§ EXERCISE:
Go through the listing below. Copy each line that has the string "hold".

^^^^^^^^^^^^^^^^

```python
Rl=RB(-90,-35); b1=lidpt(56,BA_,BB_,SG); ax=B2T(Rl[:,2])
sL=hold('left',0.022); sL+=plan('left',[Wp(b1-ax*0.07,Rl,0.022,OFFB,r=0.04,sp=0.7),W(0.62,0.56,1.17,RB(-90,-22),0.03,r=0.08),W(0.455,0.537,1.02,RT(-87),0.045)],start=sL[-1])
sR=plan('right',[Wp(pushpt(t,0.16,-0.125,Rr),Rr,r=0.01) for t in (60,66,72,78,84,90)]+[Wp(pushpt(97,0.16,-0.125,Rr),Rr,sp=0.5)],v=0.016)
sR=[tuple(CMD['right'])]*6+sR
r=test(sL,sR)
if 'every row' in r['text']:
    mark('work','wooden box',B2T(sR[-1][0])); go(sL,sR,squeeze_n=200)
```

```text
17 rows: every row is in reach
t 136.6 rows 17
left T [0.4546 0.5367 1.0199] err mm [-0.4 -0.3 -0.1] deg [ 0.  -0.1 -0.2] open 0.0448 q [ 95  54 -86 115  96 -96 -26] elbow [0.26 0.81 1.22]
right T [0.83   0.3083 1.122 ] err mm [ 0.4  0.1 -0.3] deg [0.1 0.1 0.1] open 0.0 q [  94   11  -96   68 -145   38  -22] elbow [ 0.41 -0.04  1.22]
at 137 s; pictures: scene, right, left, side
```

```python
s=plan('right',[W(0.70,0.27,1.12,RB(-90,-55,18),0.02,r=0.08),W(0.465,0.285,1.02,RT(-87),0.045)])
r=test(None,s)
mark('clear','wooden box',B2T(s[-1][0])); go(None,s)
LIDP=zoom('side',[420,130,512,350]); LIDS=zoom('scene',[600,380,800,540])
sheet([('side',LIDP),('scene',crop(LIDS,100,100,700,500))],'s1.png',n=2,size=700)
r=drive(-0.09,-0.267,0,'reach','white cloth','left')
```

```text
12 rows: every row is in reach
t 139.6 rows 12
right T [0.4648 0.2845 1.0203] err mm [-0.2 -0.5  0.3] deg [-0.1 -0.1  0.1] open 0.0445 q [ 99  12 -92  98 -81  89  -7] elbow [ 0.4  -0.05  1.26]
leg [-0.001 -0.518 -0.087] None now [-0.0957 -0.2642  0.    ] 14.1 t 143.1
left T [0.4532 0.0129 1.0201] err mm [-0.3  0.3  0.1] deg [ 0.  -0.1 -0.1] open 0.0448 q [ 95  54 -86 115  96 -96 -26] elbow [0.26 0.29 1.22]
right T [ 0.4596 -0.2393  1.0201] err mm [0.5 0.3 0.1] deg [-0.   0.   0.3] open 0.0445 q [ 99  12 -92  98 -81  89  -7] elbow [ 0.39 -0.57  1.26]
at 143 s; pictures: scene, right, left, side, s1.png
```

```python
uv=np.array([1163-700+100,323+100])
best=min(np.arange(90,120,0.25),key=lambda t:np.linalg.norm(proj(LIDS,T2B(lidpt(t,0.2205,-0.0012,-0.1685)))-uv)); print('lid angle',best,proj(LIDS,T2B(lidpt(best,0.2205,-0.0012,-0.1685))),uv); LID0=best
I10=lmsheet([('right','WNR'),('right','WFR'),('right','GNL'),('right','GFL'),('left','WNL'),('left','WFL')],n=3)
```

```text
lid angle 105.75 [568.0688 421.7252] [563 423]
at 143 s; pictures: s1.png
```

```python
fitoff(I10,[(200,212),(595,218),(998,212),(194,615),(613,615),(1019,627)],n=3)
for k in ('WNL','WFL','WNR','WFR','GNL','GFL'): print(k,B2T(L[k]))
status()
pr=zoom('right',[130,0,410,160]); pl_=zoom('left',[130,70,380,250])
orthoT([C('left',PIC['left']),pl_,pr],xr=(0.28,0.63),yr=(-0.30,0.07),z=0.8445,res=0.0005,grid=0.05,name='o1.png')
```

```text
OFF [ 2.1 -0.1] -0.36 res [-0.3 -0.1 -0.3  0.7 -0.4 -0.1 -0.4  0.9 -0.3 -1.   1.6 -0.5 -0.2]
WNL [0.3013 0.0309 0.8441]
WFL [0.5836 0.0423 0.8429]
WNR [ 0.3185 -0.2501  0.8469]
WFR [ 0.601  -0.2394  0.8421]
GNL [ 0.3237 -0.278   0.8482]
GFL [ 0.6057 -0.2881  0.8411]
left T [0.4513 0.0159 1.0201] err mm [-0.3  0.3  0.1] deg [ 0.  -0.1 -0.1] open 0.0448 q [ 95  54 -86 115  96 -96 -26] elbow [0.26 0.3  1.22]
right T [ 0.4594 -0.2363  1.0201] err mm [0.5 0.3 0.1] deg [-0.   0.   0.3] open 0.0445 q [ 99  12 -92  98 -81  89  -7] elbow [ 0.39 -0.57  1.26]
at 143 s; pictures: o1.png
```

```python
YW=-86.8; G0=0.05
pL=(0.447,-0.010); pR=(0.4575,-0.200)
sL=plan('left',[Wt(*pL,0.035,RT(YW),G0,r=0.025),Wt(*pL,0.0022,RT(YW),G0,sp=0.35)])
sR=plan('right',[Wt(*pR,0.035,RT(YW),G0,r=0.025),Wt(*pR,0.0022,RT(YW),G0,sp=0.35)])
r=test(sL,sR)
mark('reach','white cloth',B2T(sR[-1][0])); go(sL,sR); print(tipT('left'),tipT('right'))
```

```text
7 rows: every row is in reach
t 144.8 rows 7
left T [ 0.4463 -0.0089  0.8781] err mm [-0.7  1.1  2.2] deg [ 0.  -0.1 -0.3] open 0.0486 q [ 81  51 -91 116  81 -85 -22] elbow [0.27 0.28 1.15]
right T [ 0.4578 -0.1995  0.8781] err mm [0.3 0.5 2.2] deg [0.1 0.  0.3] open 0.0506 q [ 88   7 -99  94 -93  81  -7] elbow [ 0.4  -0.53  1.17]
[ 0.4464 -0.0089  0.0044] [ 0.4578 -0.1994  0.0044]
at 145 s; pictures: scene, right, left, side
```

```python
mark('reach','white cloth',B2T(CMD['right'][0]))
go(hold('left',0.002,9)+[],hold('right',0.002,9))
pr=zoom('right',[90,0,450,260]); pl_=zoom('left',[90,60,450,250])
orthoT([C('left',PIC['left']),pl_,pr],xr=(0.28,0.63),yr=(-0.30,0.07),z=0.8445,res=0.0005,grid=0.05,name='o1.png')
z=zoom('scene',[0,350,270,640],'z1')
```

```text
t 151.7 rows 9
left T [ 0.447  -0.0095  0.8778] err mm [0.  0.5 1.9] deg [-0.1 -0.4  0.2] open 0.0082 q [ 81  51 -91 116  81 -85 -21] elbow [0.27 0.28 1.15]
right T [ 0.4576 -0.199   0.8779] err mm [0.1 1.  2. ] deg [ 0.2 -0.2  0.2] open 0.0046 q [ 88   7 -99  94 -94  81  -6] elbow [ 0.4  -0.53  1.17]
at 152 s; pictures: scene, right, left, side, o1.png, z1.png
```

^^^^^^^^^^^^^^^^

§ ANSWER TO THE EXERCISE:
sL=hold('left',0.022); sL+=plan('left',[Wp(b1-ax*0.07,Rl,0.022,OFFB,r=0.04,sp=0.7),W(0.62,0.56,1.17,RB(-90,-22),0.03,r=0.08),W(0.455,0.537,1.02,RT(-87),0.045)],start=sL[-1])
go(hold('left',0.002,9)+[],hold('right',0.002,9))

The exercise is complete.